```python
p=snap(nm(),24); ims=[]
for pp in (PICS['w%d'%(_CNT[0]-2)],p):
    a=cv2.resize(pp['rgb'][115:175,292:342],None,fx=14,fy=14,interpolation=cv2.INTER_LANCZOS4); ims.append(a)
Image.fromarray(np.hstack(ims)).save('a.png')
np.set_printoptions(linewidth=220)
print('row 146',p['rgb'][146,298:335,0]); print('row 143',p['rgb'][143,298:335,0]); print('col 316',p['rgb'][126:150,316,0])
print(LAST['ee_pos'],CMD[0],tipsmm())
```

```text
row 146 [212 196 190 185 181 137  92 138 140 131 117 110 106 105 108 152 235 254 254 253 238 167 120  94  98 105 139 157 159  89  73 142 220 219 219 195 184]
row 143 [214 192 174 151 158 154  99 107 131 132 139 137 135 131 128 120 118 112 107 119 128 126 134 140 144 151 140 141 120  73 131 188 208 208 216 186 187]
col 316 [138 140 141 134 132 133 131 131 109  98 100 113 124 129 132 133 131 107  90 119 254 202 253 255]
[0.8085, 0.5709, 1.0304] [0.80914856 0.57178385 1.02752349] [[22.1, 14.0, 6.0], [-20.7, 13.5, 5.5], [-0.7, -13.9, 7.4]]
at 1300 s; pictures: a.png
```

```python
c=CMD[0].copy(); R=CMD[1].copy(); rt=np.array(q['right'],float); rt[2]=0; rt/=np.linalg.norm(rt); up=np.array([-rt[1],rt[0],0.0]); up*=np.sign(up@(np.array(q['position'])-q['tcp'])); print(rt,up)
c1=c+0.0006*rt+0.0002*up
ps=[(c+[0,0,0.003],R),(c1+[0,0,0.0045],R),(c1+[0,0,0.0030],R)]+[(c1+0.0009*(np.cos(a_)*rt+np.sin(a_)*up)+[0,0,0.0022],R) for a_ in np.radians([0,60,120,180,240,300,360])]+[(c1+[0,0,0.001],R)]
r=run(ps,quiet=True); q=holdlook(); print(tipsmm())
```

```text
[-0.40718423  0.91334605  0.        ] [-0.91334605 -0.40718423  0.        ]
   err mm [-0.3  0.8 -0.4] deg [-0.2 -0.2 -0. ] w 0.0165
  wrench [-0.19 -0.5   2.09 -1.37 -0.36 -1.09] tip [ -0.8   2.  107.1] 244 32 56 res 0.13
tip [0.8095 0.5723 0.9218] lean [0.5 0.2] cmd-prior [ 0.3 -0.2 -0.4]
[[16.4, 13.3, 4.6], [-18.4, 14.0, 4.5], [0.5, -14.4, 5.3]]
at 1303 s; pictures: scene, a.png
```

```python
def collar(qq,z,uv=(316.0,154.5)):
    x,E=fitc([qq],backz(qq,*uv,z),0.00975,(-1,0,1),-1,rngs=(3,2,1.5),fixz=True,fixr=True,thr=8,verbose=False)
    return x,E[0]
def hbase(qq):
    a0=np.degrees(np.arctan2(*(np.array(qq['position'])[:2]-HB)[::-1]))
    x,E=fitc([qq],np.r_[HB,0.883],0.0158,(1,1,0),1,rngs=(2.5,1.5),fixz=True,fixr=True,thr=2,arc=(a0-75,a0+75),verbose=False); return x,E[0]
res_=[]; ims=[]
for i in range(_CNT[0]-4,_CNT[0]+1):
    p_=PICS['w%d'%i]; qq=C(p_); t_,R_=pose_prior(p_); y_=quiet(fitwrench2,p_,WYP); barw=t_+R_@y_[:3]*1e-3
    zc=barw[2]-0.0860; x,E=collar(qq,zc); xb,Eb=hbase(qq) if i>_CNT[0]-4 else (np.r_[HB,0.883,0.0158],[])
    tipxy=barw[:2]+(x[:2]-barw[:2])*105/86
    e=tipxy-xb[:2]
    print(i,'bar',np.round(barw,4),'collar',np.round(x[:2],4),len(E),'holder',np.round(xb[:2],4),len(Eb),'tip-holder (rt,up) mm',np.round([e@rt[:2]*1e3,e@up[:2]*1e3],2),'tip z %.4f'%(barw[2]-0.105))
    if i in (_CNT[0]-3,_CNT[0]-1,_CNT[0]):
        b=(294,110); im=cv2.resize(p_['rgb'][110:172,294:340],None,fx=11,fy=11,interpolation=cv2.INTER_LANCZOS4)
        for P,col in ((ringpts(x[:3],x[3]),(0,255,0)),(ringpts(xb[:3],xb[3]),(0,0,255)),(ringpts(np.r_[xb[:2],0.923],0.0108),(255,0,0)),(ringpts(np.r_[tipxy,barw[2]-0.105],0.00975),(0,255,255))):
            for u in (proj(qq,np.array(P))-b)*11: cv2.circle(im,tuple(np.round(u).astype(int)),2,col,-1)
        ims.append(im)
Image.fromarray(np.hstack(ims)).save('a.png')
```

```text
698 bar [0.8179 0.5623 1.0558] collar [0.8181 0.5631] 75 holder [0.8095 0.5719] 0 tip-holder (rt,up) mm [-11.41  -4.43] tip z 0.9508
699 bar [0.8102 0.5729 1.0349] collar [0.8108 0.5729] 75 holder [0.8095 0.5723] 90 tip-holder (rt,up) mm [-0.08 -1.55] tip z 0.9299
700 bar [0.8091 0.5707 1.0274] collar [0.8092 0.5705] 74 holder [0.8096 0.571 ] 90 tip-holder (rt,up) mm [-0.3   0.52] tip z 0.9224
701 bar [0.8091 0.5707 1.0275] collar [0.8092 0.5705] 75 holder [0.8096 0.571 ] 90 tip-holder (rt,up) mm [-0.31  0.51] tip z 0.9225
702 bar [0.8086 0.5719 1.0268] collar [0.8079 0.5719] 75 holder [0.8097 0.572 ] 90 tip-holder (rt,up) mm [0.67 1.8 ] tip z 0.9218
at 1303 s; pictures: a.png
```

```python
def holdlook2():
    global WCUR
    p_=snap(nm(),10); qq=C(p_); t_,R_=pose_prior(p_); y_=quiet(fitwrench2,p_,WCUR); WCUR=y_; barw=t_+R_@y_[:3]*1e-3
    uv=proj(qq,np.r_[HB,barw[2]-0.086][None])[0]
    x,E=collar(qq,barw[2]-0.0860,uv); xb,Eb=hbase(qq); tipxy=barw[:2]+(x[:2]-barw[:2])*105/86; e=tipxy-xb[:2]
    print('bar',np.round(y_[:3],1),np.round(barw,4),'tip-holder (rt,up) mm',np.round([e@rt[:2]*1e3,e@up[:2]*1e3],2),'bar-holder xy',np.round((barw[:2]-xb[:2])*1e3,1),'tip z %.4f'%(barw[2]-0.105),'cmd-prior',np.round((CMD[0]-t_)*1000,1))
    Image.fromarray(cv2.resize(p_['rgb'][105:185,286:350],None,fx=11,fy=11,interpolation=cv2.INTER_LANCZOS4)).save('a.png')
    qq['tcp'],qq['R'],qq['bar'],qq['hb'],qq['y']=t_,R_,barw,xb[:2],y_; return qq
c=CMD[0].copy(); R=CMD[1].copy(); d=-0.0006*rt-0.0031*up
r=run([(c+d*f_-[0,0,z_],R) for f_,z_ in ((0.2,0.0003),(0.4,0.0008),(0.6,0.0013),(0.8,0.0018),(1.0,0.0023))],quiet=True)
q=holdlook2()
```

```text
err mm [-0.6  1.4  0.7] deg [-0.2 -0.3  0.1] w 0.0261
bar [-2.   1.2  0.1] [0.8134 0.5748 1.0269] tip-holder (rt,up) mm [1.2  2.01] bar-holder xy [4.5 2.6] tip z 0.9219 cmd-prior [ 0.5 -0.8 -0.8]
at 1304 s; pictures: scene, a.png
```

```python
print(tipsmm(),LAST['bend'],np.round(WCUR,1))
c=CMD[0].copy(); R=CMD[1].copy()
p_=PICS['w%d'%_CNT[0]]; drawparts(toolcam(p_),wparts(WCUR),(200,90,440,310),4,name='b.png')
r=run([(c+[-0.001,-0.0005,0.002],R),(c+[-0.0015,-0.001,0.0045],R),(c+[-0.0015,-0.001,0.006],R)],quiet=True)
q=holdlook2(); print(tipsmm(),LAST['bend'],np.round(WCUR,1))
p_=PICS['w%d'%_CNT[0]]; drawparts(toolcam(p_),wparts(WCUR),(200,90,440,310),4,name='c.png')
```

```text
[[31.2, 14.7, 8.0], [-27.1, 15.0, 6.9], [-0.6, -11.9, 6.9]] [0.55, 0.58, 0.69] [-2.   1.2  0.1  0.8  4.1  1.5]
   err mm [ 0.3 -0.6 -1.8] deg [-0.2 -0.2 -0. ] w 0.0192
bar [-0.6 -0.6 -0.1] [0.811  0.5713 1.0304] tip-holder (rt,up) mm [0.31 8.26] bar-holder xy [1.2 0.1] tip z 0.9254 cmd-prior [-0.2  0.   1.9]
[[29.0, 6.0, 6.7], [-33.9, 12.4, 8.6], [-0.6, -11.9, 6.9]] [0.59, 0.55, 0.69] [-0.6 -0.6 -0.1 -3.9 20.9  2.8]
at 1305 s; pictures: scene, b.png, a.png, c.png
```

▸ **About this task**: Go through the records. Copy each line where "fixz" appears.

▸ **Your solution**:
    x,E=fitc([qq],backz(qq,*uv,z),0.00975,(-1,0,1),-1,rngs=(3,2,1.5),fixz=True,fixr=True,thr=8,verbose=False)
    x,E=fitc([qq],np.r_[HB,0.883],0.0158,(1,1,0),1,rngs=(2.5,1.5),fixz=True,fixr=True,thr=2,arc=(a0-75,a0+75),verbose=False); return x,E[0]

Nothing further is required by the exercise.